Gesundheit

Erkältung schützt (kurzfristig) vor Grippe und umgekehrt

  • Dienstag, 17. Dezember 2019

Als im Frühjahr 2009 in Nordamerika die Influenza A(H1N1)2009 („Schweinegrippe“) ausbrach, rechneten die Experten damit, dass die Viren innerhalb der nächsten Monate mit Flugreisenden Europa erreichen. Dies war im Herbst auch der Fall. In allen europäischen Ländern stiegen die Erkrankungszahlen. In Frankreich und Schweden setzte die Epidemie allerdings mit einigen Wochen Verzögerung ein. In beiden Ländern litten in dieser Zeit viele Menschen unter Erkältungen. Erst als sie sich davon erholt hatten, erkrankten sie an der Grippe.

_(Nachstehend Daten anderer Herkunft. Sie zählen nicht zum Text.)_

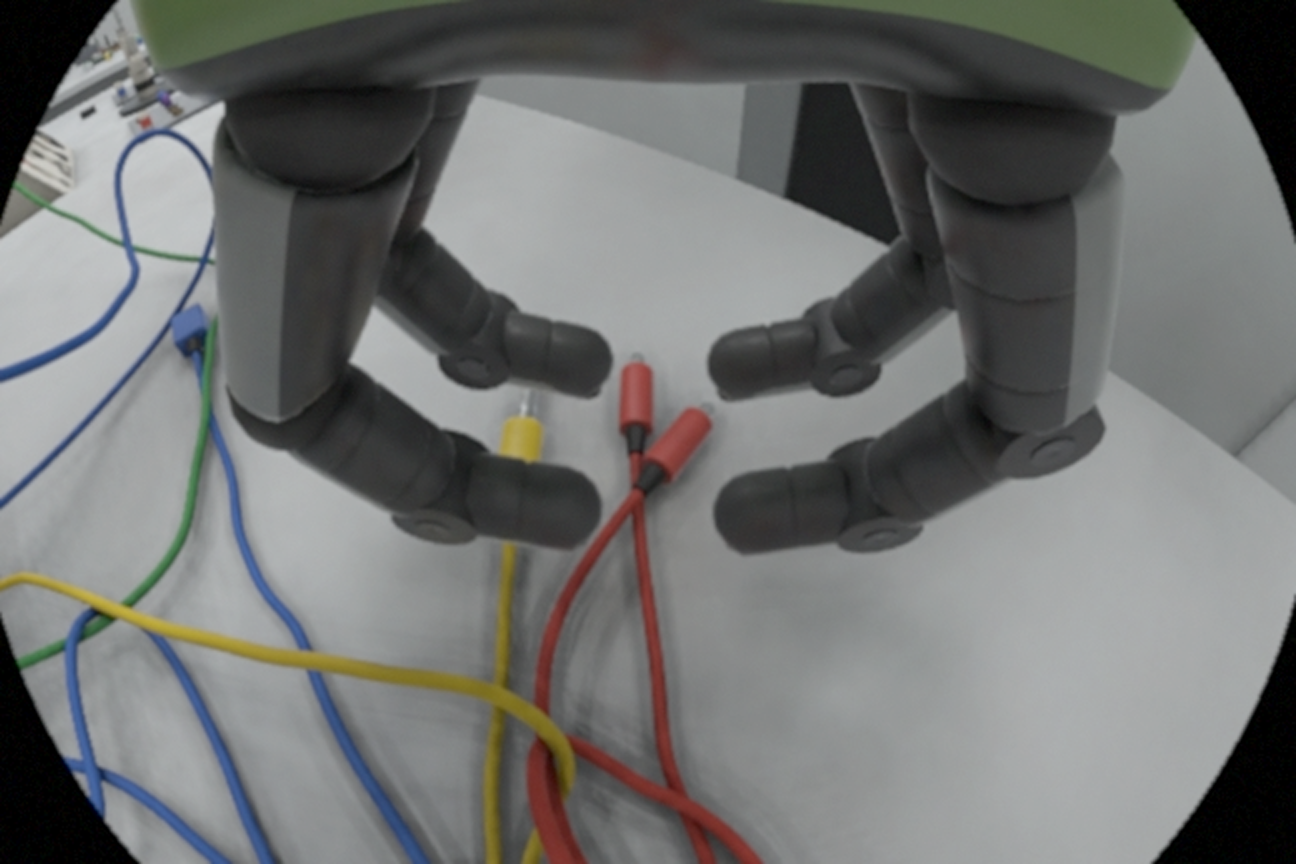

Schon damals wurde vermutet, dass die Rhinoviren in den Atemwegen den Influenza-Viren den Weg verbaut hatten. Pablo Murcia von der Universität Glasgow vergleicht dies mit der Konkurrenz von Löwen und Hyänen in der afrikanischen Serengeti. Beide Tierarten gehen sich bei der Jagd aus dem Weg. Das gleiche könnte auch für Viren gelten, die sich auf die Epithelien der Atemwege stürzen.

Der Forscher hat hierzu Labordaten des National Health Service aus den Jahren 2004 bis 2013 ausgewertet. In dieser Zeit waren 44.230 Rachenabstriche von 36.157 Patienten auf elf Arten von Atemwegsviren getestet worden. Insgesamt 35 % der Proben fielen positiv aus, aber nur 8 % waren mit mehr als einem Virustyp koinfiziert.

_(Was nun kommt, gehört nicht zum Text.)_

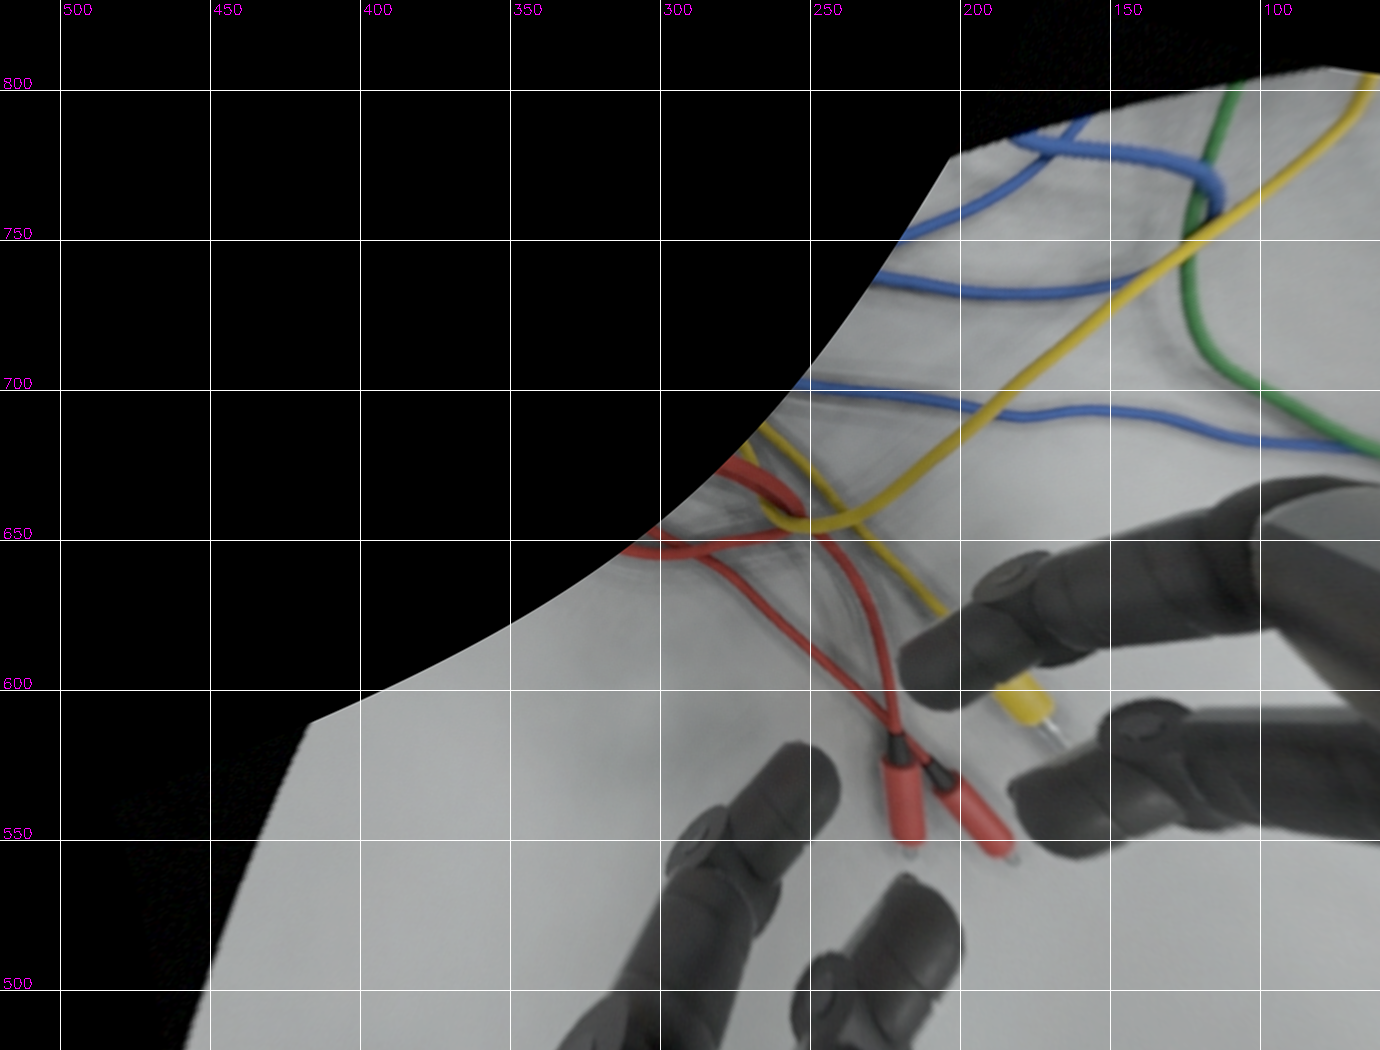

Zwischen Influenza A-Viren und Rhinoviren entdeckten die Forscher eine auffällige Wechselwirkung. Wenn eins der beiden Viren sich ausbreitete, zog sich das andere zurück. Dies war sowohl auf der Bevölkerungsebene als auch auf den einzelnen Patienten nachweisbar. Patienten mit Influenza A hatten eine um 73 % geringere Wahrscheinlichkeit, auch mit einem Rhinovirus infiziert zu sein, als Patienten, die mit den anderen Virustypen infiziert waren.

Die negative Interaktion ist laut Murcia weniger darauf zurückzuführen, dass die Grippeviren alle Epithelzellen zerstört haben und für die Rhinoviren keine Angriffspunkte mehr vorhanden waren. Seine Berechnungen zeigen, dass es nach einer Influenza-Infektion zu einer „refraktären“ Periode kommt, in der die Atemwege nicht von anderen Viren infiziert werden können. Diese Verzögerung lässt sich am ehesten mit einer Reaktion des unspezifischen Immunsystems erklären, das durch die Bildung von Interferonen kurzfristig einen Infektionsschutz aufbaut. Insofern ist das Bild mit den Löwen und Hyänen nicht ganz passend.

Die Erkenntnisse könnten am ehesten für die Vorhersage von Epidemien genutzt werden. Nach den Erfahrungen von 2009 würde eine prophylaktische Infektion mit Rhinoviren wohl nur einen vorübergehenden Schutz bietet.

Die Medizin kennt übrigens auch positive Interaktionen. Am bekanntesten ist das erhöhte Risiko auf Pneumokokken-Infektionen im Anschluss an eine Grippe. Hier eröffnet die Zerstörung der Epithelien den Bakterien die Möglichkeit, tiefer liegende Strukturen anzugreifen. Die anschließende Pneumonie ist für die meisten Todesfälle von Grippe-Patienten verantwortlich.